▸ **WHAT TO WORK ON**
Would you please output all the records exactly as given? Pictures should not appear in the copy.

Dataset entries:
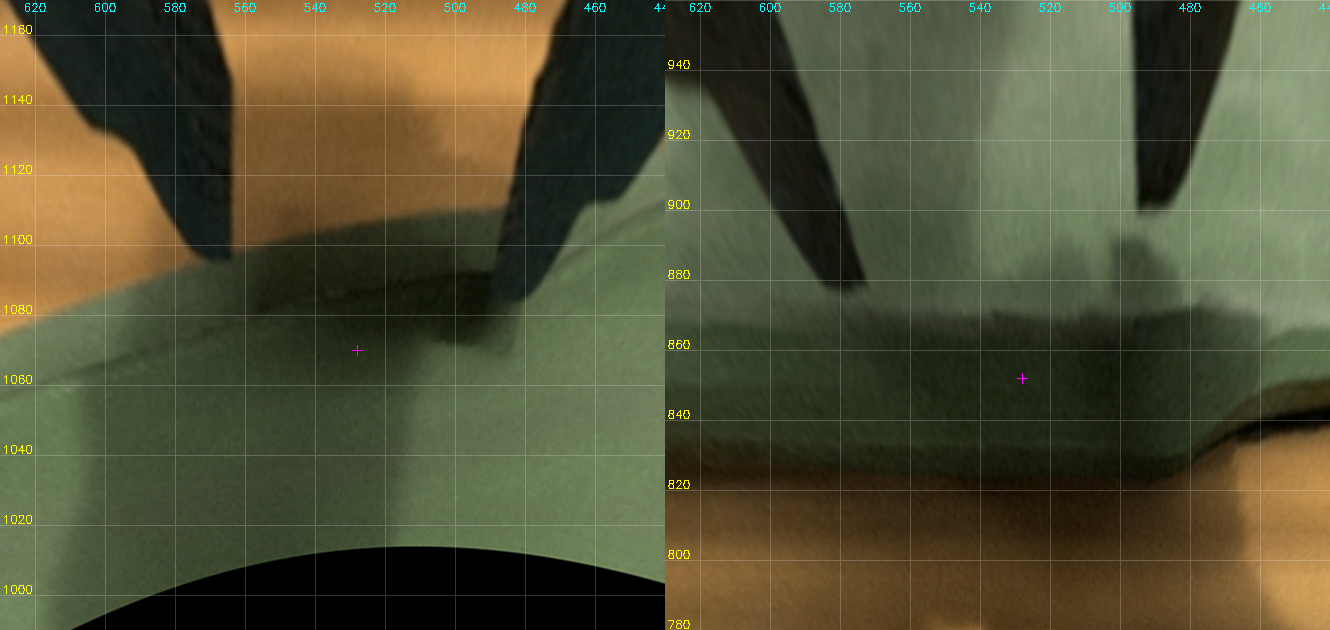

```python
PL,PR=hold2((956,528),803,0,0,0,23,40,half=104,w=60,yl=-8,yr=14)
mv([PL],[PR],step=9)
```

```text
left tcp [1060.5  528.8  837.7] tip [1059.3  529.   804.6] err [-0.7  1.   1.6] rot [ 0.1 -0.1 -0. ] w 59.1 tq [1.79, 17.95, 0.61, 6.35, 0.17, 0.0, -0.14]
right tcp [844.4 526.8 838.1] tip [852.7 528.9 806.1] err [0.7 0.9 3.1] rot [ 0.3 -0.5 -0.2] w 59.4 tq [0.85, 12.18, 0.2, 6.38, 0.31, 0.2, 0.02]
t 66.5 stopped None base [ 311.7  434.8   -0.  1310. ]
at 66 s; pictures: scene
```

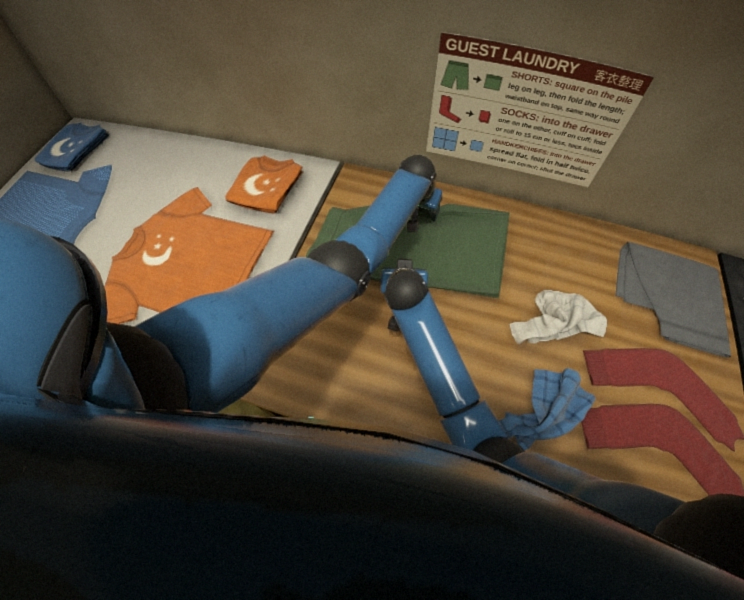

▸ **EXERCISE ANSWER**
```python
PL,PR=hold2((956,528),803,0,0,0,23,40,half=104,w=60,yl=-8,yr=14)
mv([PL],[PR],step=9)
```

```text
left tcp [1060.5  528.8  837.7] tip [1059.3  529.   804.6] err [-0.7  1.   1.6] rot [ 0.1 -0.1 -0. ] w 59.1 tq [1.79, 17.95, 0.61, 6.35, 0.17, 0.0, -0.14]
right tcp [844.4 526.8 838.1] tip [852.7 528.9 806.1] err [0.7 0.9 3.1] rot [ 0.3 -0.5 -0.2] w 59.4 tq [0.85, 12.18, 0.2, 6.38, 0.31, 0.2, 0.02]
t 66.5 stopped None base [ 311.7  434.8   -0.  1310. ]
at 66 s; pictures: scene
```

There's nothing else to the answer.